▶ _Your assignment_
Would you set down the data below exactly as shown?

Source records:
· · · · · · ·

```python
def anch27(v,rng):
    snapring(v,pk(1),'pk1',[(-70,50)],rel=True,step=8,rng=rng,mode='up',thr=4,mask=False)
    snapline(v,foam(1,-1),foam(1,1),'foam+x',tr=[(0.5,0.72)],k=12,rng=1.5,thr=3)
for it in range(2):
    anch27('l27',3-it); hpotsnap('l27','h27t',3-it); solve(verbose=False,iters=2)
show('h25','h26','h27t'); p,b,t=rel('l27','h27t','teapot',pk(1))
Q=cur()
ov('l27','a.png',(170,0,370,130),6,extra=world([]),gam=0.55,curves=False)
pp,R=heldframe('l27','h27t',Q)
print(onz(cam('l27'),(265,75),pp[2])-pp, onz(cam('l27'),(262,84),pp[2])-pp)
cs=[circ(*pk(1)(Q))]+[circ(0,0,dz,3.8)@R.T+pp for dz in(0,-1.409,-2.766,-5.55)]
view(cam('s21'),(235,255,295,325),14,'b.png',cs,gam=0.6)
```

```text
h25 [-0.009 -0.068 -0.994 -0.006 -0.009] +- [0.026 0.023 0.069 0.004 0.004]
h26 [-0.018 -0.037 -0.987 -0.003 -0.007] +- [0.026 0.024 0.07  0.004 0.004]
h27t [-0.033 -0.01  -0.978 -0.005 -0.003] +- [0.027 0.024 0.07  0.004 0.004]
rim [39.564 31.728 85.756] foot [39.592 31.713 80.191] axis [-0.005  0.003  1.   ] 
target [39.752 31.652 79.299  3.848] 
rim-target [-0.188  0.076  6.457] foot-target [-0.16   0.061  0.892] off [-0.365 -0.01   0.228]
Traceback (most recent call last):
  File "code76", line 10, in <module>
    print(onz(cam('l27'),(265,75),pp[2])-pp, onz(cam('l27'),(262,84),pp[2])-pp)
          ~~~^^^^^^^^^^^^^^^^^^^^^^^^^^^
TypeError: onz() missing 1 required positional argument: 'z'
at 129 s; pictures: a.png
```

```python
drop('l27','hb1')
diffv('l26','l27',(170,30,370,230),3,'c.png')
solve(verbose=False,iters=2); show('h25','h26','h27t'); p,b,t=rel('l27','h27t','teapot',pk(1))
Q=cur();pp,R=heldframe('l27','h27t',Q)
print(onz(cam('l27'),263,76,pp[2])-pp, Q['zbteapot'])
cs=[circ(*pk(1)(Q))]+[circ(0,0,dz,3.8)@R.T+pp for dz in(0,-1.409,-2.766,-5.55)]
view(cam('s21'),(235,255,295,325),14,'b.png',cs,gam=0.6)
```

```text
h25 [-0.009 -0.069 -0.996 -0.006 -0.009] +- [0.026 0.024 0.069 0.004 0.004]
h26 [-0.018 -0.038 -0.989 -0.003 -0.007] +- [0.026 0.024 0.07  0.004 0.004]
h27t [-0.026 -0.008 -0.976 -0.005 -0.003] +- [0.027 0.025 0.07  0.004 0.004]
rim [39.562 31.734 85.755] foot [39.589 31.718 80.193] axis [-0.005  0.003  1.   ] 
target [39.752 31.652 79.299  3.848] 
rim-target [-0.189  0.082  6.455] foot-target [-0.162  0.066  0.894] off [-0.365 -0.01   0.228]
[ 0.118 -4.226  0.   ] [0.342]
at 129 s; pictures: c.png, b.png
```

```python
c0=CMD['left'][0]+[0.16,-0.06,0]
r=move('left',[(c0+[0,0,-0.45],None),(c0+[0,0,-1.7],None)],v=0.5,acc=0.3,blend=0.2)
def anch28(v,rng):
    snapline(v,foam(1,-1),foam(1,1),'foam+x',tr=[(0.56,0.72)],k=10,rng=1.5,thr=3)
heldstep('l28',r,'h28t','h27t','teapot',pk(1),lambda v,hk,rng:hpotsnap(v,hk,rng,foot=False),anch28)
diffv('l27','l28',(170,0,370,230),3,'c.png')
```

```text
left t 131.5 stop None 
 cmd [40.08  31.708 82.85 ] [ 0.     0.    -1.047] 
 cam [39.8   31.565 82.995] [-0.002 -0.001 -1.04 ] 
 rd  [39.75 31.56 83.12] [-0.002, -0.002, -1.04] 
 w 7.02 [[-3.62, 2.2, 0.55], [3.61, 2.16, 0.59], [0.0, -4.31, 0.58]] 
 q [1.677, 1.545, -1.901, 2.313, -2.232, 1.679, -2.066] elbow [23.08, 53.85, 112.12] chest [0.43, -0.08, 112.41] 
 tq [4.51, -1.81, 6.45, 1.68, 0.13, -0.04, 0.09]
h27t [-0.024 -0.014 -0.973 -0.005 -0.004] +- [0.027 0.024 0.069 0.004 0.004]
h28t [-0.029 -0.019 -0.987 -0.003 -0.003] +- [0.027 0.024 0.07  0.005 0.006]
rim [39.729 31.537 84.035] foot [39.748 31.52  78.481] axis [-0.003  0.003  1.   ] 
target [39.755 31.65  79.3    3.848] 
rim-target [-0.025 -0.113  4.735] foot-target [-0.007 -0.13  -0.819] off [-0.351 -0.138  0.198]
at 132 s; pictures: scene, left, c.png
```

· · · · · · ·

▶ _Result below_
```python
def anch27(v,rng):
    snapring(v,pk(1),'pk1',[(-70,50)],rel=True,step=8,rng=rng,mode='up',thr=4,mask=False)
    snapline(v,foam(1,-1),foam(1,1),'foam+x',tr=[(0.5,0.72)],k=12,rng=1.5,thr=3)
for it in range(2):
    anch27('l27',3-it); hpotsnap('l27','h27t',3-it); solve(verbose=False,iters=2)
show('h25','h26','h27t'); p,b,t=rel('l27','h27t','teapot',pk(1))
Q=cur()
ov('l27','a.png',(170,0,370,130),6,extra=world([]),gam=0.55,curves=False)
pp,R=heldframe('l27','h27t',Q)
print(onz(cam('l27'),(265,75),pp[2])-pp, onz(cam('l27'),(262,84),pp[2])-pp)
cs=[circ(*pk(1)(Q))]+[circ(0,0,dz,3.8)@R.T+pp for dz in(0,-1.409,-2.766,-5.55)]
view(cam('s21'),(235,255,295,325),14,'b.png',cs,gam=0.6)
```

```text
h25 [-0.009 -0.068 -0.994 -0.006 -0.009] +- [0.026 0.023 0.069 0.004 0.004]
h26 [-0.018 -0.037 -0.987 -0.003 -0.007] +- [0.026 0.024 0.07  0.004 0.004]
h27t [-0.033 -0.01  -0.978 -0.005 -0.003] +- [0.027 0.024 0.07  0.004 0.004]
rim [39.564 31.728 85.756] foot [39.592 31.713 80.191] axis [-0.005  0.003  1.   ] 
target [39.752 31.652 79.299  3.848] 
rim-target [-0.188  0.076  6.457] foot-target [-0.16   0.061  0.892] off [-0.365 -0.01   0.228]
Traceback (most recent call last):
  File "code76", line 10, in <module>
    print(onz(cam('l27'),(265,75),pp[2])-pp, onz(cam('l27'),(262,84),pp[2])-pp)
          ~~~^^^^^^^^^^^^^^^^^^^^^^^^^^^
TypeError: onz() missing 1 required positional argument: 'z'
at 129 s; pictures: a.png
```

```python
drop('l27','hb1')
diffv('l26','l27',(170,30,370,230),3,'c.png')
solve(verbose=False,iters=2); show('h25','h26','h27t'); p,b,t=rel('l27','h27t','teapot',pk(1))
Q=cur();pp,R=heldframe('l27','h27t',Q)
print(onz(cam('l27'),263,76,pp[2])-pp, Q['zbteapot'])
cs=[circ(*pk(1)(Q))]+[circ(0,0,dz,3.8)@R.T+pp for dz in(0,-1.409,-2.766,-5.55)]
view(cam('s21'),(235,255,295,325),14,'b.png',cs,gam=0.6)
```

```text
h25 [-0.009 -0.069 -0.996 -0.006 -0.009] +- [0.026 0.024 0.069 0.004 0.004]
h26 [-0.018 -0.038 -0.989 -0.003 -0.007] +- [0.026 0.024 0.07  0.004 0.004]
h27t [-0.026 -0.008 -0.976 -0.005 -0.003] +- [0.027 0.025 0.07  0.004 0.004]
rim [39.562 31.734 85.755] foot [39.589 31.718 80.193] axis [-0.005  0.003  1.   ] 
target [39.752 31.652 79.299  3.848] 
rim-target [-0.189  0.082  6.455] foot-target [-0.162  0.066  0.894] off [-0.365 -0.01   0.228]
[ 0.118 -4.226  0.   ] [0.342]
at 129 s; pictures: c.png, b.png
```

```python
c0=CMD['left'][0]+[0.16,-0.06,0]
r=move('left',[(c0+[0,0,-0.45],None),(c0+[0,0,-1.7],None)],v=0.5,acc=0.3,blend=0.2)
def anch28(v,rng):
    snapline(v,foam(1,-1),foam(1,1),'foam+x',tr=[(0.56,0.72)],k=10,rng=1.5,thr=3)
heldstep('l28',r,'h28t','h27t','teapot',pk(1),lambda v,hk,rng:hpotsnap(v,hk,rng,foot=False),anch28)
diffv('l27','l28',(170,0,370,230),3,'c.png')
```

```text
left t 131.5 stop None 
 cmd [40.08  31.708 82.85 ] [ 0.     0.    -1.047] 
 cam [39.8   31.565 82.995] [-0.002 -0.001 -1.04 ] 
 rd  [39.75 31.56 83.12] [-0.002, -0.002, -1.04] 
 w 7.02 [[-3.62, 2.2, 0.55], [3.61, 2.16, 0.59], [0.0, -4.31, 0.58]] 
 q [1.677, 1.545, -1.901, 2.313, -2.232, 1.679, -2.066] elbow [23.08, 53.85, 112.12] chest [0.43, -0.08, 112.41] 
 tq [4.51, -1.81, 6.45, 1.68, 0.13, -0.04, 0.09]
h27t [-0.024 -0.014 -0.973 -0.005 -0.004] +- [0.027 0.024 0.069 0.004 0.004]
h28t [-0.029 -0.019 -0.987 -0.003 -0.003] +- [0.027 0.024 0.07  0.005 0.006]
rim [39.729 31.537 84.035] foot [39.748 31.52  78.481] axis [-0.003  0.003  1.   ] 
target [39.755 31.65  79.3    3.848] 
rim-target [-0.025 -0.113  4.735] foot-target [-0.007 -0.13  -0.819] off [-0.351 -0.138  0.198]
at 132 s; pictures: scene, left, c.png
```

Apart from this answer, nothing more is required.